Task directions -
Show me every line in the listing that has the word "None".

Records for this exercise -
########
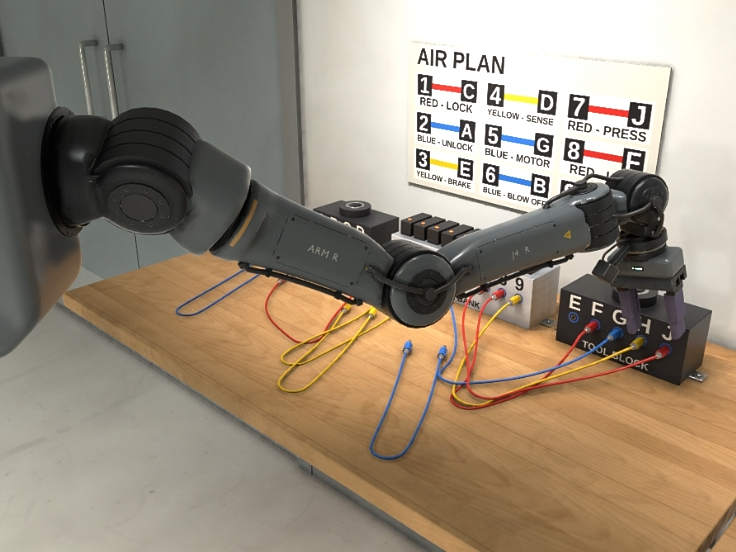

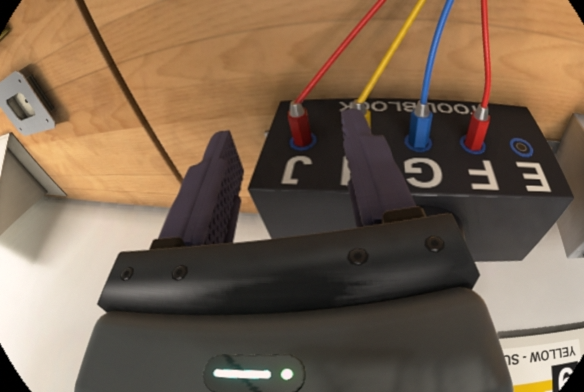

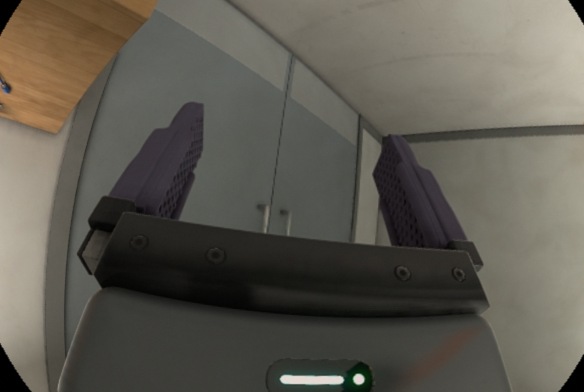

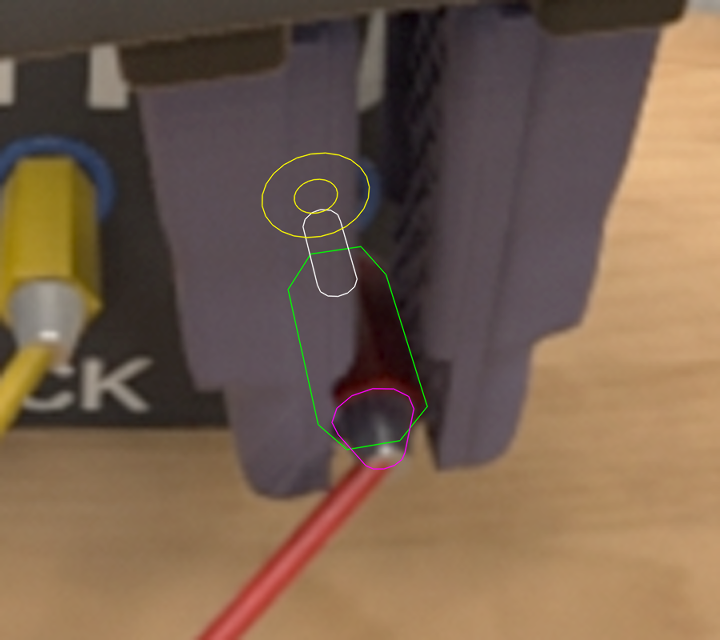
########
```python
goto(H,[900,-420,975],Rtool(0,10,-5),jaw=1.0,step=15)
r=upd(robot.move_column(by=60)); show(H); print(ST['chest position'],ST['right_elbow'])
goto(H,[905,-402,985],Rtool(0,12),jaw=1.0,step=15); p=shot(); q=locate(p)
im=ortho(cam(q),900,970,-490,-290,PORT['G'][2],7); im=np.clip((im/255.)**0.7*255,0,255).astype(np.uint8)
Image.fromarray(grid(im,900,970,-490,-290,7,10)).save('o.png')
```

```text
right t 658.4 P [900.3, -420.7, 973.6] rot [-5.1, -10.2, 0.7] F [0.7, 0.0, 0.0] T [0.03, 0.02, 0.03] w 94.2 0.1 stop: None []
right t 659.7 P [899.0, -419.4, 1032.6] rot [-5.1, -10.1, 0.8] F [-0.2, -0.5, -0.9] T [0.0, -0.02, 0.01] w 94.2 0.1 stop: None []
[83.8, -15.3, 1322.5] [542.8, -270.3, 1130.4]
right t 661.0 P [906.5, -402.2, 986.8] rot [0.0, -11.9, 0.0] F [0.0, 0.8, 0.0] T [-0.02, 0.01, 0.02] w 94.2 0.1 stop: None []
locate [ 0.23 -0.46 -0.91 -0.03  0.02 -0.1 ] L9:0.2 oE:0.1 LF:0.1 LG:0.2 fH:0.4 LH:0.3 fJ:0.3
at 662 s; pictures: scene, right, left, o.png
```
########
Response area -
right t 658.4 P [900.3, -420.7, 973.6] rot [-5.1, -10.2, 0.7] F [0.7, 0.0, 0.0] T [0.03, 0.02, 0.03] w 94.2 0.1 stop: None []
right t 659.7 P [899.0, -419.4, 1032.6] rot [-5.1, -10.1, 0.8] F [-0.2, -0.5, -0.9] T [0.0, -0.02, 0.01] w 94.2 0.1 stop: None []
right t 661.0 P [906.5, -402.2, 986.8] rot [0.0, -11.9, 0.0] F [0.0, 0.8, 0.0] T [-0.02, 0.01, 0.02] w 94.2 0.1 stop: None []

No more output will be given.